The princes, who were 15 and 12 when their mother died in a Paris car crash in 1997, told filmmakers they “quickly got off the phone with their mother” as they wanted to return to playing with their cousins.
“Harry and I were in a desperate rush to say goodbye, you know, ‘See you later’… If I’d known now obviously what was going to happen, I wouldn’t have been so blasé about it and everything,” Prince William said. “But the phone call sticks in my mind, quite heavily.”
Harry added: “Looking back on it now, it’s incredibly hard. I’ll have to deal with that for the rest of my life.
“Not knowing that was the last time I was going to speak to my mum. How differently that conversation would have panned out if I’d had even the slightest inkling her life was going to be taken that night.”
Excerpts of the ITV documentary Diana, Our Mother: Her Life and Legacy, will air in Britain this week. The documentary itself chronicles Diana’s charitable dedication, including her history outreach to AIDs victims and campaign to ban land mines.
It’s the fun-loving side, however, that both Prince Williams and Prince Harry wish the public saw. “Our mother was a total kid through and through,” they said.
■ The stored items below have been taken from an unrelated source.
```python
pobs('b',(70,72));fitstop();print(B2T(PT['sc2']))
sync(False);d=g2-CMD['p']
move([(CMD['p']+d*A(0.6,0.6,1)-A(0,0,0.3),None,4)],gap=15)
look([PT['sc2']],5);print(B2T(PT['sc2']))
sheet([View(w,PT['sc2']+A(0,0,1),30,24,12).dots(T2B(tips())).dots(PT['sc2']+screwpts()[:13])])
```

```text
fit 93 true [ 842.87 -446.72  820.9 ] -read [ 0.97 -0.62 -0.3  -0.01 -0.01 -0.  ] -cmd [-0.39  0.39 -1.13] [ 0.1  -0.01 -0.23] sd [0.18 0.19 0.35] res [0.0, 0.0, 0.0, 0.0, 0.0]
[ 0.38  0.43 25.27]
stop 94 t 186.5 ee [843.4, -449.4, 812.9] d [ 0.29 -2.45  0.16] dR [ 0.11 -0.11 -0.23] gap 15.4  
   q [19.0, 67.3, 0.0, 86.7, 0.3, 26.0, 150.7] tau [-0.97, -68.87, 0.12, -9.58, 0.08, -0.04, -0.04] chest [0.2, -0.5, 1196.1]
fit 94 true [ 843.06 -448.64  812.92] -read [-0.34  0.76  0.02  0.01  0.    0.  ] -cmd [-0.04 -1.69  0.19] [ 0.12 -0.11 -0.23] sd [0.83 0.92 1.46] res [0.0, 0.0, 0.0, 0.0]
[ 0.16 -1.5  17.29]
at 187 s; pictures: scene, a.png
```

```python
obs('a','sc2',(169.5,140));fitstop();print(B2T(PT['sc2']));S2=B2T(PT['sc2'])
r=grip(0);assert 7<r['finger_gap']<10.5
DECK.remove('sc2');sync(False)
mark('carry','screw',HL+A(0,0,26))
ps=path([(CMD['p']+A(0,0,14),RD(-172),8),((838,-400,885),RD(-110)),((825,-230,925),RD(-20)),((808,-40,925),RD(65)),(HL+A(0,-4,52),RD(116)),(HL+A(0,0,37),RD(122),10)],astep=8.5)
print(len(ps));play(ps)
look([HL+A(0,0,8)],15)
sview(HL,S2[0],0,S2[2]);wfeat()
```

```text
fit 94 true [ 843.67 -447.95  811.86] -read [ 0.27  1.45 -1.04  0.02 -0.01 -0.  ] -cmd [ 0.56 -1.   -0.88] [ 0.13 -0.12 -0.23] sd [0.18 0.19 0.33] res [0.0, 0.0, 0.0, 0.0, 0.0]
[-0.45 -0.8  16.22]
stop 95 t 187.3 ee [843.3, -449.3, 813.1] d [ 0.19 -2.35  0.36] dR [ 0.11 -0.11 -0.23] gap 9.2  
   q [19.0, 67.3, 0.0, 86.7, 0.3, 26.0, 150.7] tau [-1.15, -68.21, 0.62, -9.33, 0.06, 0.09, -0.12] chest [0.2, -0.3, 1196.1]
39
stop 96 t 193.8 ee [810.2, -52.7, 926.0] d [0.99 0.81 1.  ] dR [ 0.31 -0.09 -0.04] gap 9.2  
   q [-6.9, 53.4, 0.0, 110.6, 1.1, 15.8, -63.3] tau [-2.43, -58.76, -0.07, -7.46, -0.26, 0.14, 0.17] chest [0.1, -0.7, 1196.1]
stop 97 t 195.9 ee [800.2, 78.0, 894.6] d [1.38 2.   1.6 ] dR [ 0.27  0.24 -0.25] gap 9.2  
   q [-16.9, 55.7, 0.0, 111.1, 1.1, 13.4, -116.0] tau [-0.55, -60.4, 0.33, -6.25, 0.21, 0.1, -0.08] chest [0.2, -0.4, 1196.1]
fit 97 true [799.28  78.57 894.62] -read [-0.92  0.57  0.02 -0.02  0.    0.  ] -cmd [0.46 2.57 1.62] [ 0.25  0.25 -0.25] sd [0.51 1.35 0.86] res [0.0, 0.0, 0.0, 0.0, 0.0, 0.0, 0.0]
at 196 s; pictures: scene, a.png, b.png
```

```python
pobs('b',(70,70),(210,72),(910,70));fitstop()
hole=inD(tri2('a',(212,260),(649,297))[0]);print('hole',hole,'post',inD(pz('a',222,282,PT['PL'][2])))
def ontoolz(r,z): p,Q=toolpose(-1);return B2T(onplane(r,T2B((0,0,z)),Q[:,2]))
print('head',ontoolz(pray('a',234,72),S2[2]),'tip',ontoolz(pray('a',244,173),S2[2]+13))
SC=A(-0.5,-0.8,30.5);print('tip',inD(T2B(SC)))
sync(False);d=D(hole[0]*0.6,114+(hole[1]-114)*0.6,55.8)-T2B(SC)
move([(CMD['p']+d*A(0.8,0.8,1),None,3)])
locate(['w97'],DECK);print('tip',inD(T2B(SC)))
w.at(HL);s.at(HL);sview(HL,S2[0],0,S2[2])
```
“When everybody says to me, ‘So she was fun, give us an example’, all I can hear is her laugh in my head.”
Prince William also added that he frequently tells his children, Prince George and Princess Charlotte, about Diana. “She’d be a lovely grandmother. She’d absolutely love it, she’d love the children to bits,” he added.
Prince Harry added that the documentary was one of the first times both he and his brother had spoken out about Princess Diana as a mother. “Arguable, probably, it was a little bit too raw up until this point. It’s still raw.”